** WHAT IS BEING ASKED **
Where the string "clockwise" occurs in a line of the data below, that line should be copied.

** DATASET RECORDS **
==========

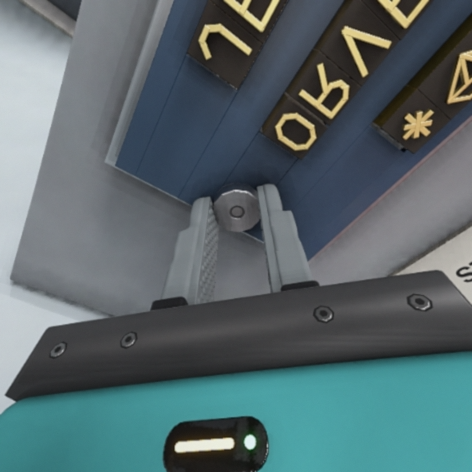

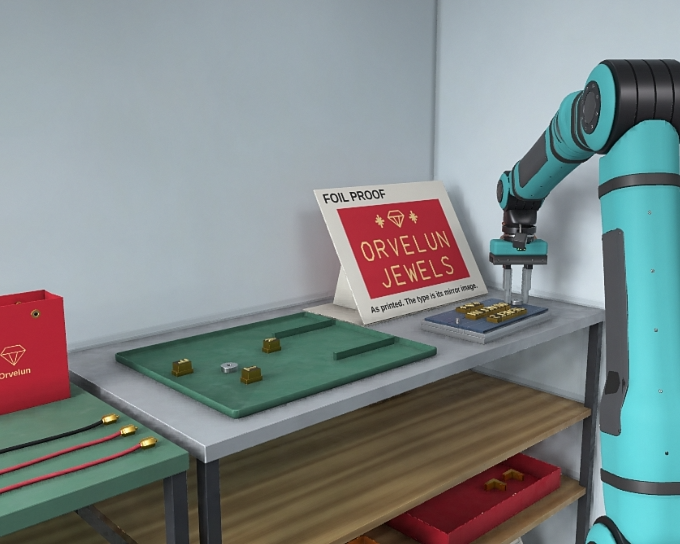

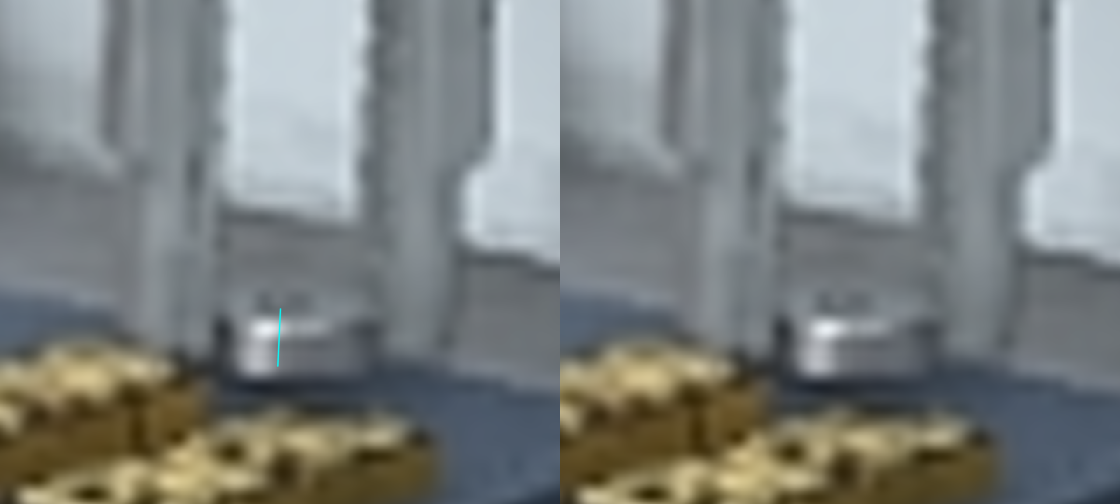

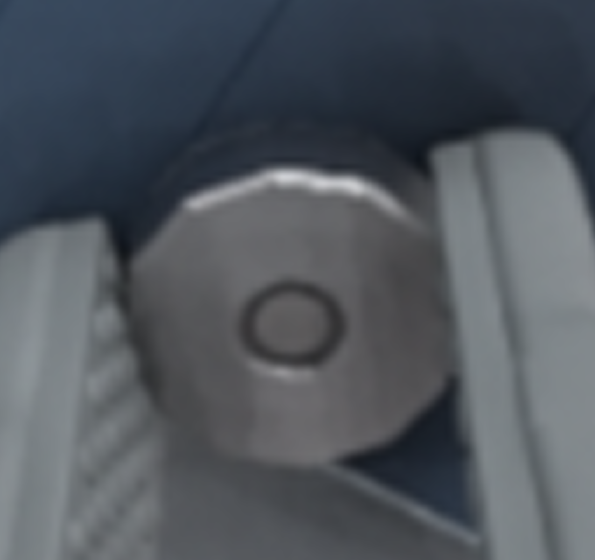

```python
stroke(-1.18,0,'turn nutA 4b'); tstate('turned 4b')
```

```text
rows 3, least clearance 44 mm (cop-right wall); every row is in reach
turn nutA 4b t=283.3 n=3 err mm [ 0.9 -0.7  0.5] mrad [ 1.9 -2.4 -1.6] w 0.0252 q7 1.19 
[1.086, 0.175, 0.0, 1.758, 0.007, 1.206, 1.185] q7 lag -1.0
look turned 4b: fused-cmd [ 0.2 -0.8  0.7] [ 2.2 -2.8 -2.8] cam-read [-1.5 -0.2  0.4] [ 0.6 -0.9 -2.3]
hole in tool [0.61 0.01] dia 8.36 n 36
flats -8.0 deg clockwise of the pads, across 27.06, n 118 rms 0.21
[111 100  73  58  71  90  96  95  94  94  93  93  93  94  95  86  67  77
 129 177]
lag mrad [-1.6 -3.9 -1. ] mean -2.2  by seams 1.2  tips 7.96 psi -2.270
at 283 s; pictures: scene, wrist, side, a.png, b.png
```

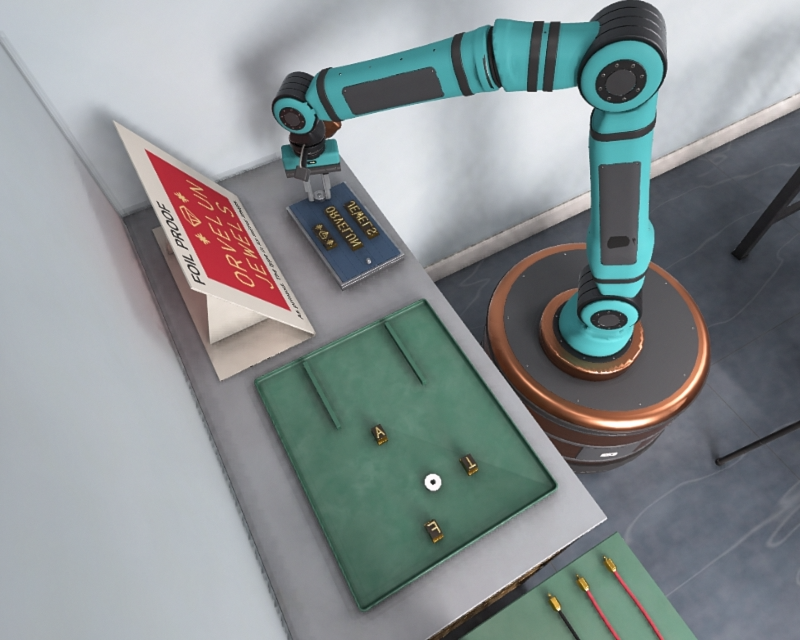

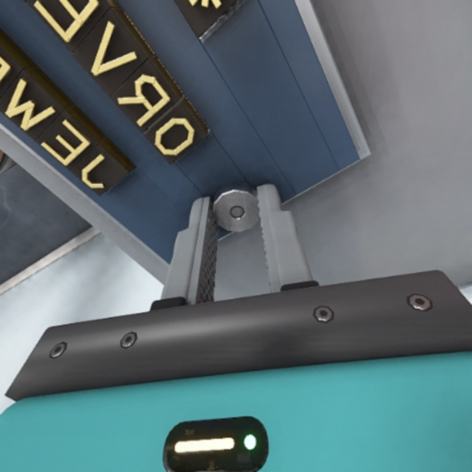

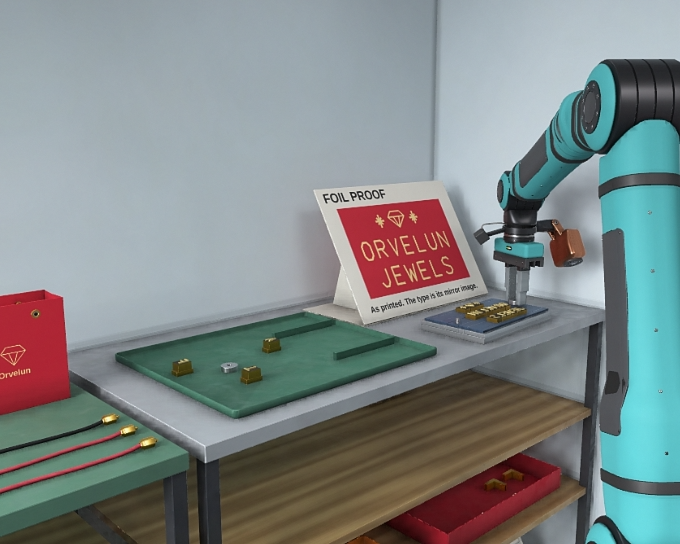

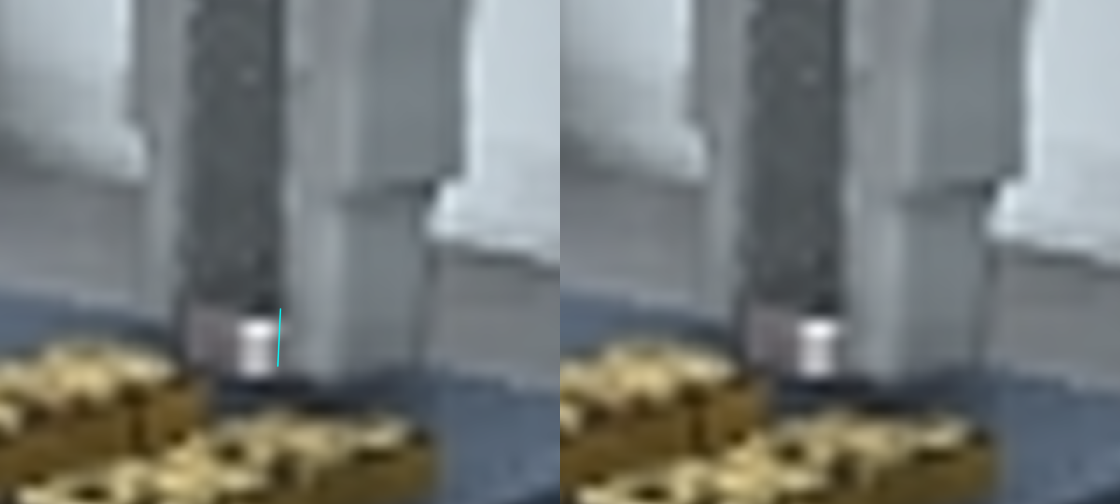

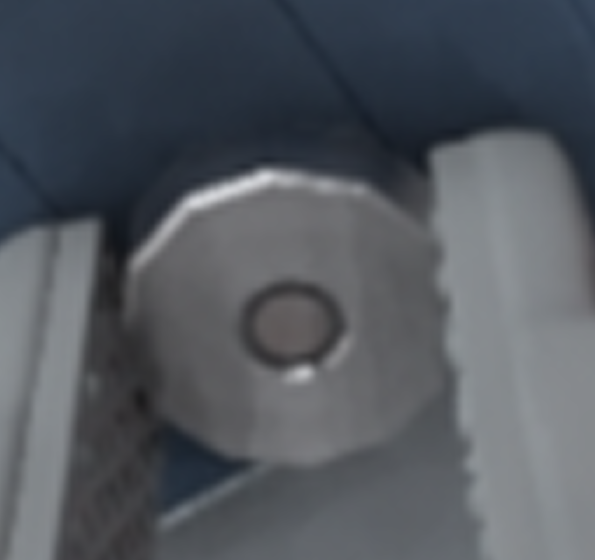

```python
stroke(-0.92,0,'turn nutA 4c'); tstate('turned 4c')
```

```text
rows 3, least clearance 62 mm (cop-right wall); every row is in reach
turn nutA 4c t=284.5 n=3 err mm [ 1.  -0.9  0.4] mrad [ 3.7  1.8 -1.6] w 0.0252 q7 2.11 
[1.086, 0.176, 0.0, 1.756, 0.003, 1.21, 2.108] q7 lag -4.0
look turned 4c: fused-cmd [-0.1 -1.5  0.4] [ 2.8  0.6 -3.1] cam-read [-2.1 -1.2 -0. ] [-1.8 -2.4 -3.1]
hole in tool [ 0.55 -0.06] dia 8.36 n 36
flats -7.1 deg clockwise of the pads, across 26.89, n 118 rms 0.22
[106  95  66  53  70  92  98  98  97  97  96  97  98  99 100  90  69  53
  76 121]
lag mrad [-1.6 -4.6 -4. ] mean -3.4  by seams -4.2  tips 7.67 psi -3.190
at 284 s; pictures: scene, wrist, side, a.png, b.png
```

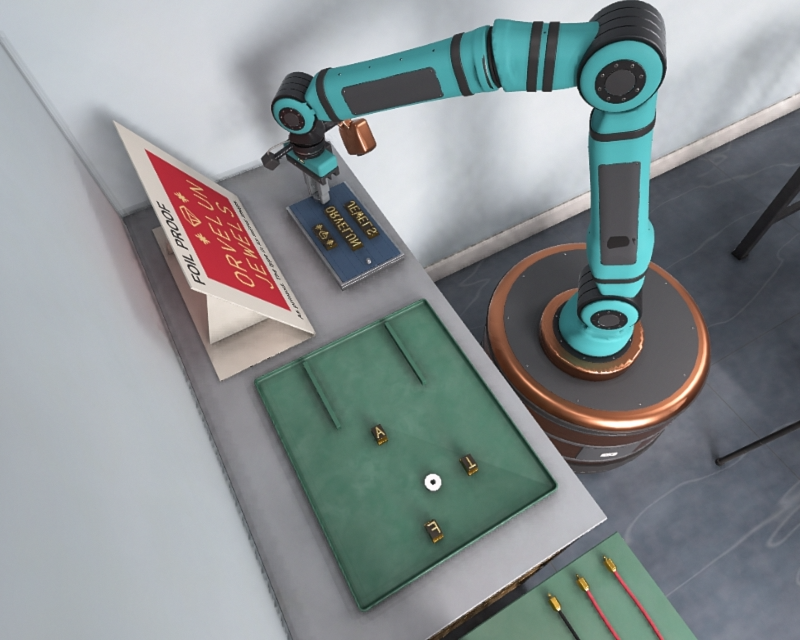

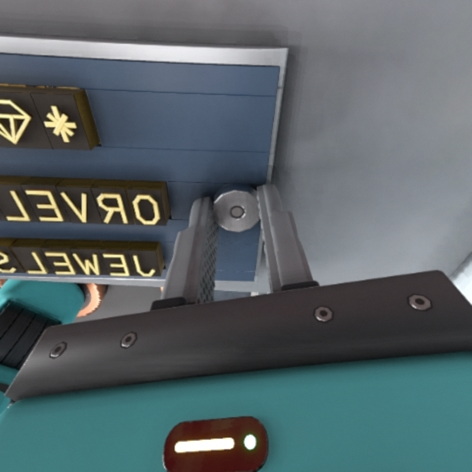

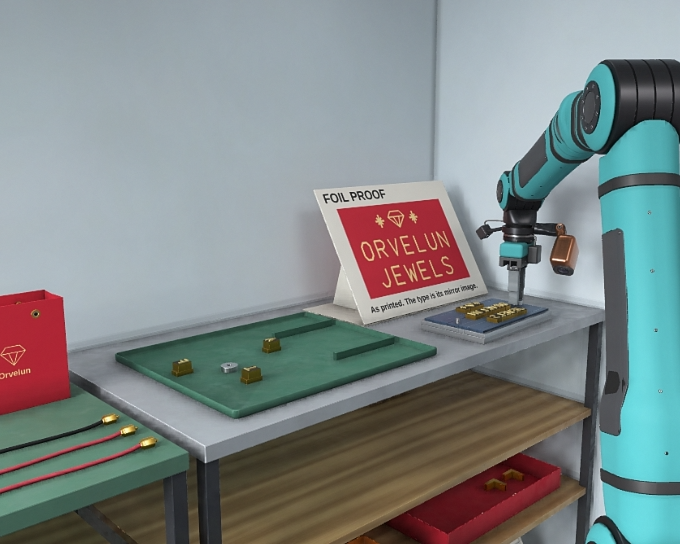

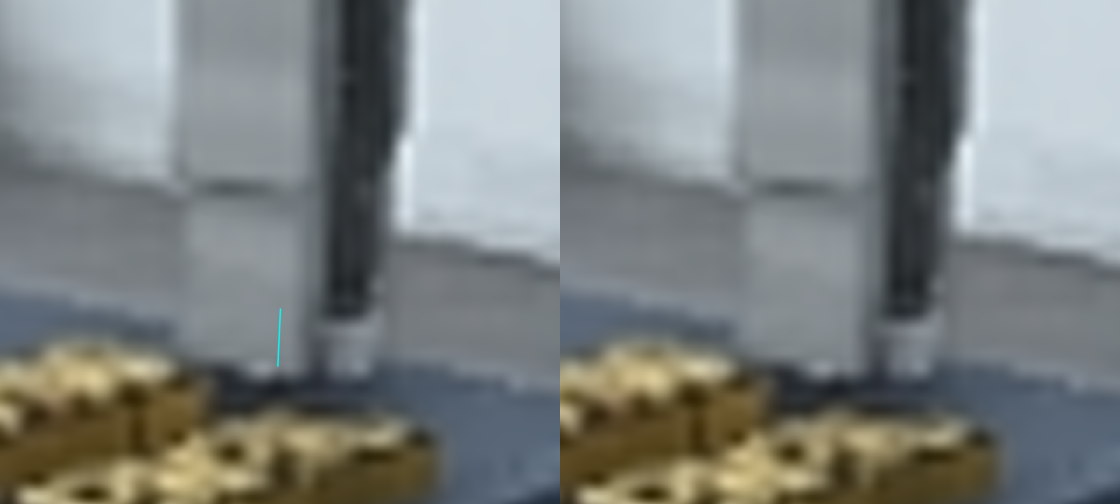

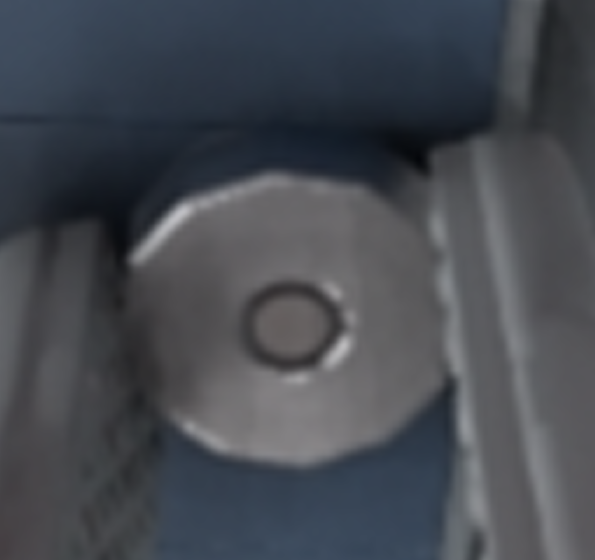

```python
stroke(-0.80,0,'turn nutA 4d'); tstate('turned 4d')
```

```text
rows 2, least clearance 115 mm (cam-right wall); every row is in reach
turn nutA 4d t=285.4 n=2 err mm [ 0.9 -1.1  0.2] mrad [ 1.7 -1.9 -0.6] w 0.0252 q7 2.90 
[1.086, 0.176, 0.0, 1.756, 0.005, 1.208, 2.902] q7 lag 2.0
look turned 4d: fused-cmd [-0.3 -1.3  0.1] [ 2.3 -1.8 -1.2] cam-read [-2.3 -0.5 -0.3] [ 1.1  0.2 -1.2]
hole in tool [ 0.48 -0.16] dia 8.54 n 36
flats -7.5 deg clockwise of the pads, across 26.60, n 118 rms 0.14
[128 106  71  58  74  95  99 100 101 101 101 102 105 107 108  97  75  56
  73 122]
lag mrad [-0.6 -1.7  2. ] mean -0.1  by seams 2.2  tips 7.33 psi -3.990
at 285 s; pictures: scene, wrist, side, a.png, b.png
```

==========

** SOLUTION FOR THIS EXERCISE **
flats -8.0 deg clockwise of the pads, across 27.06, n 118 rms 0.21
flats -7.1 deg clockwise of the pads, across 26.89, n 118 rms 0.22
flats -7.5 deg clockwise of the pads, across 26.60, n 118 rms 0.14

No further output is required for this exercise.